27 June 2026, 14:11

Dieter Nuhrs Femizid-Witze entfachen Debatte über Satire und Verantwortung

Dieter Nuhrs Misogynie-Witze

Dieter Nuhrs Femizid-Witze entfachen Debatte über Satire und Verantwortung

Der deutsche Komiker Dieter Nuhr hat mit Witzen über Femizide in einer aktuellen ARD-Sendung heftige Kritik ausgelöst. Seine Äußerungen fallen in eine Zeit, in der Deutschland jährlich zwischen 300 und 350 Morde an Frauen verzeichnet. Die Rundfunkanstalten verteidigen seine Auftritte als Satire und verweisen auf die künstlerische Freiheit.

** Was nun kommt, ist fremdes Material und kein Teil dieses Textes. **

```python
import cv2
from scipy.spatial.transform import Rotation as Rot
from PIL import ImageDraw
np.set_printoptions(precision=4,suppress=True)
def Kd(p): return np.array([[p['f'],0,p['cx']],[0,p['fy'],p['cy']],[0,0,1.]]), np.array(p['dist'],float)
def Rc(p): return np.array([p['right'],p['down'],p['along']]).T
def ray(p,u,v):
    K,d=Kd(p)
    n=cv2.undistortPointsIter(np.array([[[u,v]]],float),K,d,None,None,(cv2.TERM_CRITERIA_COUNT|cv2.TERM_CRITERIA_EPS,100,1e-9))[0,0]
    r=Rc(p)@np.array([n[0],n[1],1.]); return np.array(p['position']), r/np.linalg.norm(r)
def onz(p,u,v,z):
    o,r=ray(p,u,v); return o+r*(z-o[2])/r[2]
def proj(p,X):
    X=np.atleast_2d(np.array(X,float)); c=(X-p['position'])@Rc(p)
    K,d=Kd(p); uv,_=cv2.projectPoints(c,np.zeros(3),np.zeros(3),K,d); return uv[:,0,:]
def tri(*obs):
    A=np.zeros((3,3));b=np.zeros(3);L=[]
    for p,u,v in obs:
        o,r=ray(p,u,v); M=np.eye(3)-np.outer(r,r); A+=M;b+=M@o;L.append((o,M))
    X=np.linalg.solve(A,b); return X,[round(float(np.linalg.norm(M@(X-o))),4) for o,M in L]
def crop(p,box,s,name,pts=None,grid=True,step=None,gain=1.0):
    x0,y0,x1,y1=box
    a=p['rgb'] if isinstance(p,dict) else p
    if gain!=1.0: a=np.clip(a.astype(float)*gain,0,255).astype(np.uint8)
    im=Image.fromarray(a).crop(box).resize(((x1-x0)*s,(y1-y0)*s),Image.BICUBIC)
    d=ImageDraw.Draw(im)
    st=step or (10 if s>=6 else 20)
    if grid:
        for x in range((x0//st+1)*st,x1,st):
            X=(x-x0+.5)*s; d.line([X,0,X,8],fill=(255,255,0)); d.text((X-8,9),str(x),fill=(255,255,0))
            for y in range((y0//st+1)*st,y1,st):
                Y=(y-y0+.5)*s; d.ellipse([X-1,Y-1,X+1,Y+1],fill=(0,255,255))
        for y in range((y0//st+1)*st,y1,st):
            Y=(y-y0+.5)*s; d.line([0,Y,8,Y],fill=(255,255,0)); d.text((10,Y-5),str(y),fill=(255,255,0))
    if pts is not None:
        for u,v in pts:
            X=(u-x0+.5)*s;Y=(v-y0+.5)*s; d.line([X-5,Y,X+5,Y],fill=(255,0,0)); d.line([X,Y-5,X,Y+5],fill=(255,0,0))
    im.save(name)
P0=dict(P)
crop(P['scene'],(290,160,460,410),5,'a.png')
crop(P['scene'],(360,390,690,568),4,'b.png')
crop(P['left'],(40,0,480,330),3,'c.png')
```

In der Sendung „witzelte“ Nuhr, Parkplätze seien „strukturell zu klein“ für Frauen. Zudem schlug er vor, Frauen sollten ihren Partner vor dem Sex besser kennenlernen – um nicht ermordet zu werden. Die meisten Femizide in Deutschland werden von (Ex-)Partnern oder nahen Bezugspersonen verübt.

Kritiker werfen ihm vor, sein Humor sei plump und bediene sich der Täter-Opfer-Umkehr. Statt die Verantwortung bei den Gewalttätern zu suchen, würden seine Witze Frauen in die Pflicht nehmen. Trotz der Empörung betonte der Rundfunksender rbb, Nuhrs Programm falle unter die künstlerische und satirische Freiheit.

Öffentlich-rechtliche Sender bieten Nuhr weiterhin eine Bühne – obwohl seine Comedy Frauen häufig zur Pointe degradiert. Zwar sind sie rechtlich zur Wahrung der Menschenwürde verpflichtet, doch seine Auftritte bleiben im Programm. Nuhr selbst bestreitet, dass es in Deutschland ein strukturelles Problem mit Femiziden gebe. Seine Aussagen stoßen auf scharfe Verurteilung, da sie Gewalt gegen Frauen verharmlosen würden.

Die Debatte zeigt das Spannungsfeld zwischen Meinungsfreiheit und Verantwortung im öffentlich-rechtlichen Rundfunk auf.